Her pink cheeks pinked further. Thank you.

“Are you a professional musician?”

Heavens no. I do play the church organ at home, though. And once here. Mrs. Fitzmartin has offered me the job on a more permanent basis, but I’ve declined.

She had very neat handwriting. Jack was grateful he didn’t have to write back. Half the time he couldn’t decipher his own. “Why?”

Too many eyes.

“One can’t help looking at you. You are, um, beautiful.”

He realized it was true, a quiet sort of beauty. Jack ordinarily had no trouble complimenting women, but he felt somewhat shy with Nicola. She gazed at him with such blue directness, he didn’t want to disappoint her. He felt a responsibility to carry the banner for all males of the species.

Don’t be silly. I’m writing to my parents the day after tomorrow. Will your letter be ready?

He’d almost forgotten his shoe scheme. And there was something else he’d thought of, a surprise. “I’ll make sure of it. I don’t dare to deliver it to your cottage, though. Mrs. Grace will burn it along with me.” He had visions of being doused with lamp oil and turning into a Guy Fawkes effigy. “It’s one thing that we’ve bumped into each other on the street. I don’t think the powers that be want me to visit you ever again.”

Bring it here. Wrap it in something waterproof. Put it under this bench with a rock or whatever’s handy by eleven tomorrow morning. I’ll take my walk after and “find” it, then mail it the next day. Are you really in bad trouble because of me?

“I’m afraid so. I’d do it again, though,” Jack said honestly. “Kiss you, that is. Or you can kiss me. It makes no difference. The end result is delightful.”

She didn’t meet his eyes. I don’t know what came over me. It’s most unlike me to be so brazen.

“Be as brazen as you wish.
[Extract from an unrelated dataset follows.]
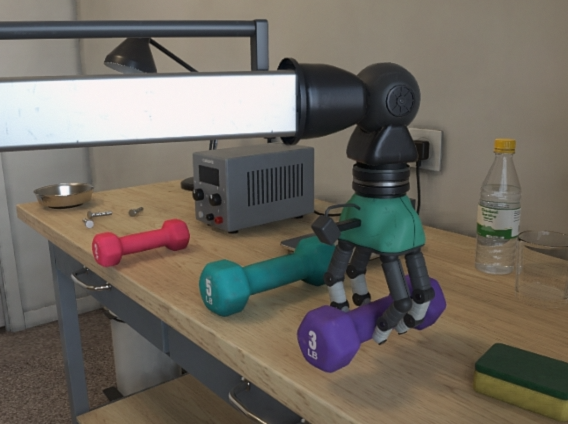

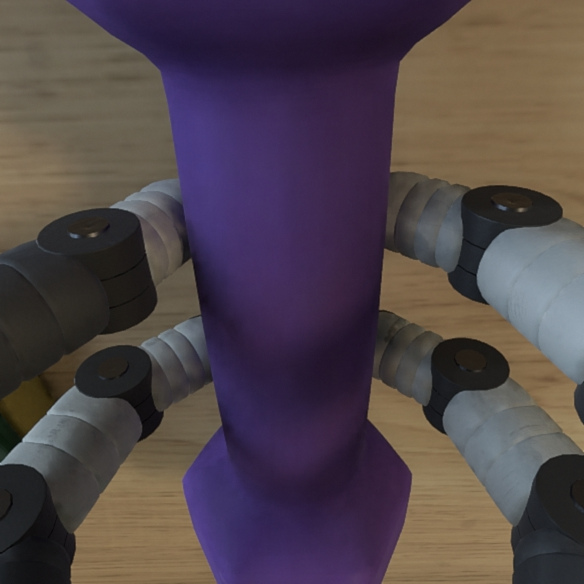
It was, um, refreshing.” Refreshing was not the correct word, but Jack didn’t want to frighten her. She’d inflamed all his dormant desire. With Nicola’s flushed cheeks and swollen lips firmly in mind, he’d taken matters into his own hand once Mrs. Feather left for the evening yesterday. He’d felt almost liberated. Normal. Not that his joy lasted the night—the dreams returned on schedule.

Do you want to kiss me again?

He most certainly did. Jack glanced about, noting the drifting snow between the trees and the gravestones and the Norman church. Not the most romantic of spots, but the dead told no tales.